Gayac, (Gomme de-) Hist. des drogues ; nom impropre qu’on donne dans les boutiques des Droguistes, à la résine qui découle de l’arbre gayac ; cette résine bien choisie doit être nette, luisante, transparente ; elle est brune en-dehors, blanche en-dedans, tantôt roussâtre, tantôt verdâtre, friable, d’un goût un peu acre, d’une odeur agréable de résine quand on l’écrase ou quand on la brûle, & qui approche de celle du bois de gayac ; sa dose est depuis un scrupule jusqu’à trois ; elle passe pour exciter puissamment la transpiration insensible, & pour être propre aux maladies de la peau qui naissent de l’obstruction des glandes miliaires.
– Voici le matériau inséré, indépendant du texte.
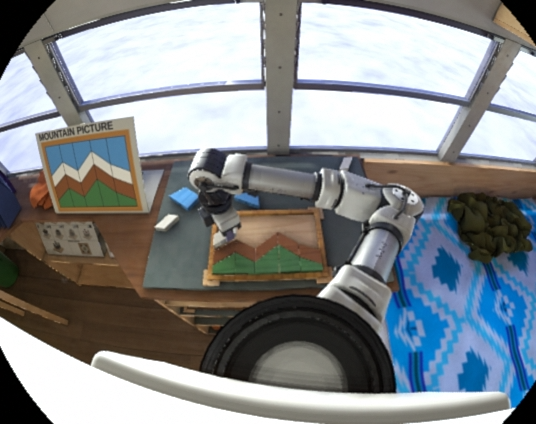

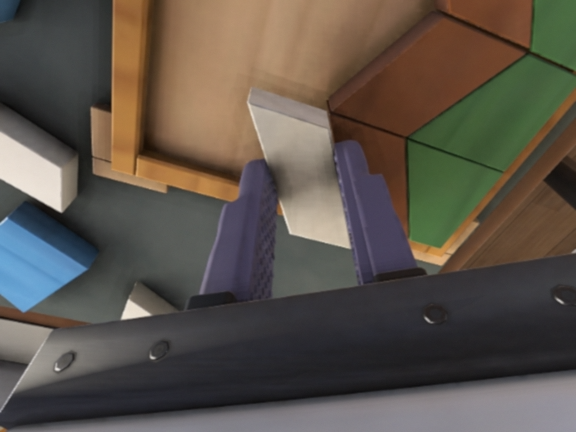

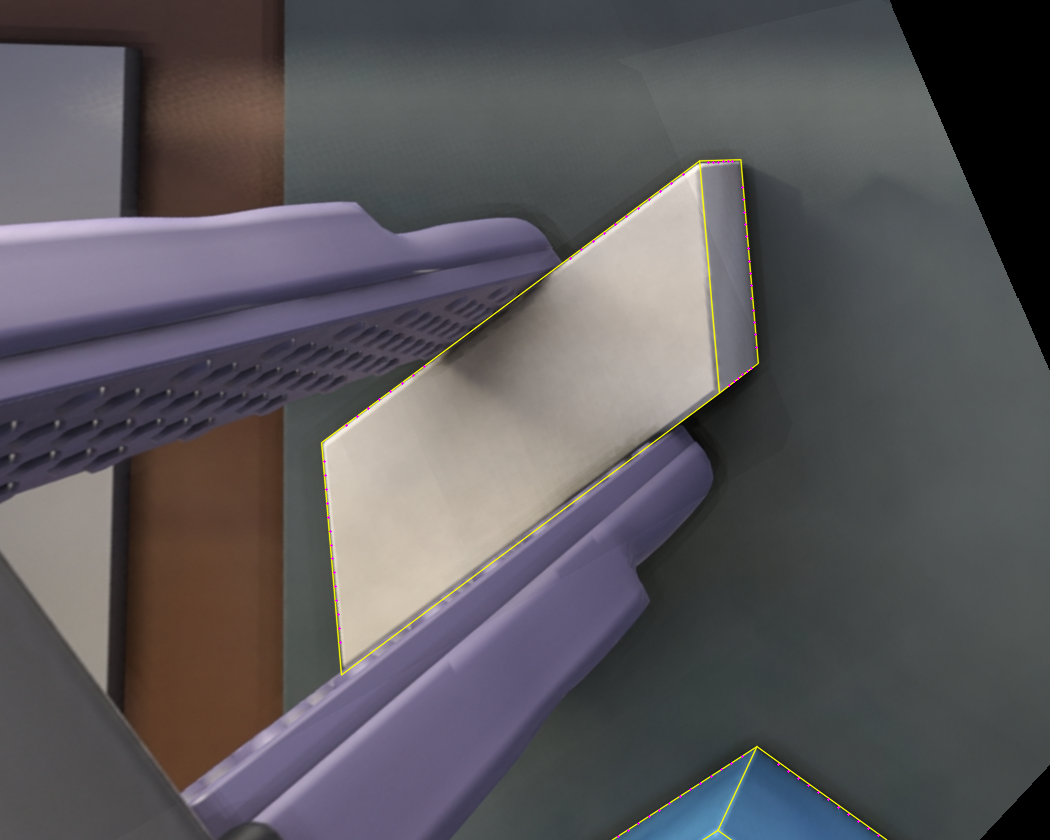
On peut tirer aussi du gayac une substance gommeuse, en faisant bouillir long-tems dans de l’eau commune, de la rapure de gayac. Alors après avoir fait épaissir cette décoction sur le feu, il reste au fond du vaisseau une résine épaisse, d’une odeur balsamique, & d’un goût legerement acre. Cette substance sechée, pulvérisée, & tirée par le nez, irrite vivement la membrane pituitaire, & fait évacuer le phlegme qui est logé dans cet endroit. Hoffmann préféroit ce remede à tous les sternutatoires, & lui attribuoit en même tems une vertu corroborative : mais Hoffmann vantoit beaucoup tous les remedes qu’il composoit lui-même. (D. J.)